Oleh Andhika Wahyudiono*
Operasi Tangkap Tangan (OTT) telah menjadi strategi utama dalam pemberantasan korupsi di Indonesia. Strategi ini diterapkan oleh Komisi Pemberantasan Korupsi (KPK) untuk mengungkap dan menanggulangi praktik korupsi, khususnya suap dan pungutan liar, yang merajalela di sektor publik.
OTT kerap dianggap sebagai langkah tegas yang memberikan sinyal kuat terhadap komitmen pemerintah dalam memerangi korupsi. Namun, meskipun memiliki hasil yang signifikan, penerapan OTT juga menghadirkan sejumlah persoalan hukum dan etika yang perlu dikritisi. Salah satu kritik utama terhadap OTT adalah ketidaksesuaian antara praktik tersebut dengan ketentuan hukum yang berlaku.

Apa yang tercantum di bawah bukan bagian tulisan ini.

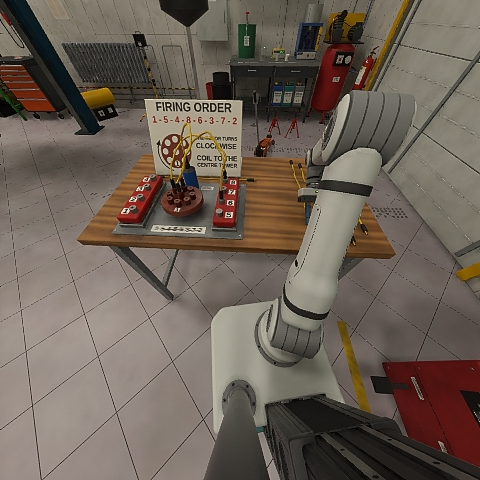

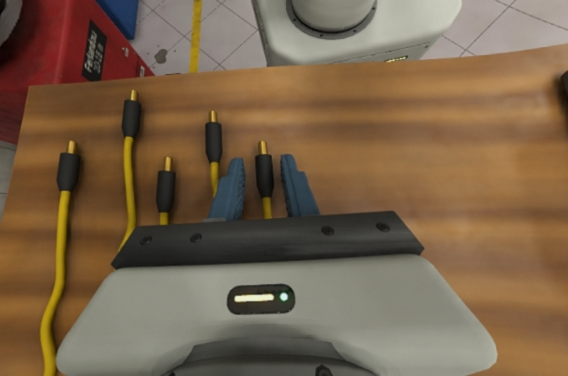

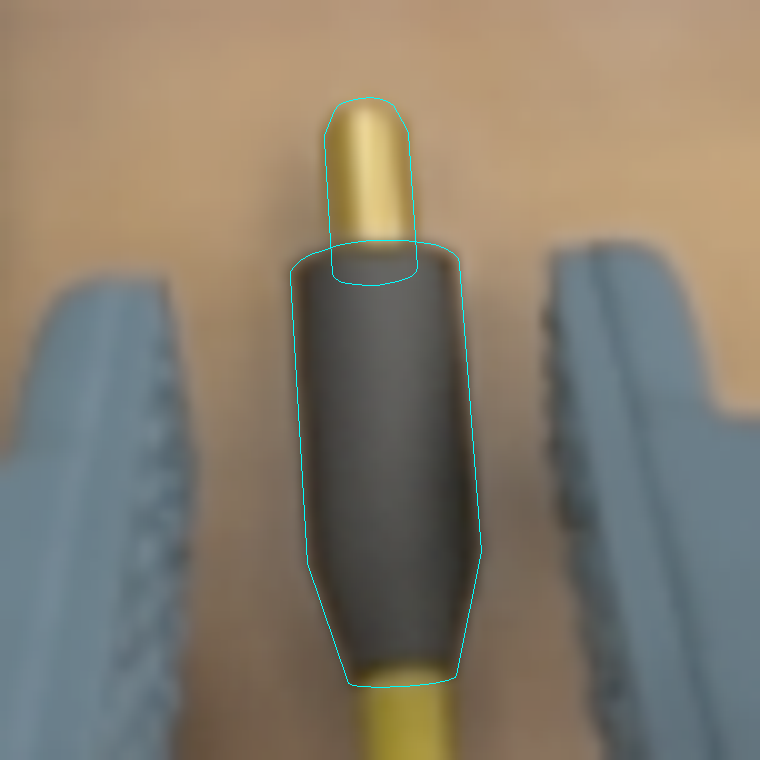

Meskipun KPK terus mengandalkan OTT sebagai alat utama untuk memberantas korupsi, konsep ini belum diatur secara rinci dalam hukum acara pidana Indonesia, yang menimbulkan pertanyaan mengenai sah dan tidaknya pelaksanaannya. Berbagai ketidakjelasan mengenai dasar hukum, terutama terkait penggunaan teknik penyadapan dalam OTT, menjadi sorotan utama dalam perdebatan ini.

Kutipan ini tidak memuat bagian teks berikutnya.